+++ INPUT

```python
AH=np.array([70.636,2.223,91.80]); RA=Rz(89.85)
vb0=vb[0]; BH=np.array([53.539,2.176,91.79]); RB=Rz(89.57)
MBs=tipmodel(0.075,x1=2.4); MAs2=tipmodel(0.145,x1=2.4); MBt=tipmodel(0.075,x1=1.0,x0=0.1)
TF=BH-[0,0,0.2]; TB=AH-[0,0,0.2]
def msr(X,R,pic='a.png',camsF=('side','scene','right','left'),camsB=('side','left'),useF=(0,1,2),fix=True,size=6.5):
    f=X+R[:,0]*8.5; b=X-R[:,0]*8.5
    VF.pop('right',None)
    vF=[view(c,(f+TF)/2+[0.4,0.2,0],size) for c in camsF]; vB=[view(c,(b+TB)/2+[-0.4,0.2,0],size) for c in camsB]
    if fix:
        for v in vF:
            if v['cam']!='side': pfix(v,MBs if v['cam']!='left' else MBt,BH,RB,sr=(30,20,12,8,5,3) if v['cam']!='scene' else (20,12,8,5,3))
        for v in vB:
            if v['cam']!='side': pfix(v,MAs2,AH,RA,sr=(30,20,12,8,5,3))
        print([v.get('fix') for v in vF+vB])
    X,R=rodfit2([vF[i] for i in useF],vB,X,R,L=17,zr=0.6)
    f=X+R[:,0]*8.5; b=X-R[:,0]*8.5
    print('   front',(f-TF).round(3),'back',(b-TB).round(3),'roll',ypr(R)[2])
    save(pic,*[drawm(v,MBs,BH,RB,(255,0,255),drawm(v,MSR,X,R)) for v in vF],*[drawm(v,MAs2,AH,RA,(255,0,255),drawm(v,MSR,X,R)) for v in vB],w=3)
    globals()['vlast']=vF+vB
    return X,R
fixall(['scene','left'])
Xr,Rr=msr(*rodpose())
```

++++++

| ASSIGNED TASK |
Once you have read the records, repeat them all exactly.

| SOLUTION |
```python
AH=np.array([70.636,2.223,91.80]); RA=Rz(89.85)
vb0=vb[0]; BH=np.array([53.539,2.176,91.79]); RB=Rz(89.57)
MBs=tipmodel(0.075,x1=2.4); MAs2=tipmodel(0.145,x1=2.4); MBt=tipmodel(0.075,x1=1.0,x0=0.1)
TF=BH-[0,0,0.2]; TB=AH-[0,0,0.2]
def msr(X,R,pic='a.png',camsF=('side','scene','right','left'),camsB=('side','left'),useF=(0,1,2),fix=True,size=6.5):
    f=X+R[:,0]*8.5; b=X-R[:,0]*8.5
    VF.pop('right',None)
    vF=[view(c,(f+TF)/2+[0.4,0.2,0],size) for c in camsF]; vB=[view(c,(b+TB)/2+[-0.4,0.2,0],size) for c in camsB]
    if fix:
        for v in vF:
            if v['cam']!='side': pfix(v,MBs if v['cam']!='left' else MBt,BH,RB,sr=(30,20,12,8,5,3) if v['cam']!='scene' else (20,12,8,5,3))
        for v in vB:
            if v['cam']!='side': pfix(v,MAs2,AH,RA,sr=(30,20,12,8,5,3))
        print([v.get('fix') for v in vF+vB])
    X,R=rodfit2([vF[i] for i in useF],vB,X,R,L=17,zr=0.6)
    f=X+R[:,0]*8.5; b=X-R[:,0]*8.5
    print('   front',(f-TF).round(3),'back',(b-TB).round(3),'roll',ypr(R)[2])
    save(pic,*[drawm(v,MBs,BH,RB,(255,0,255),drawm(v,MSR,X,R)) for v in vF],*[drawm(v,MAs2,AH,RA,(255,0,255),drawm(v,MSR,X,R)) for v in vB],w=3)
    globals()['vlast']=vF+vB
    return X,R
fixall(['scene','left'])
Xr,Rr=msr(*rodpose())
```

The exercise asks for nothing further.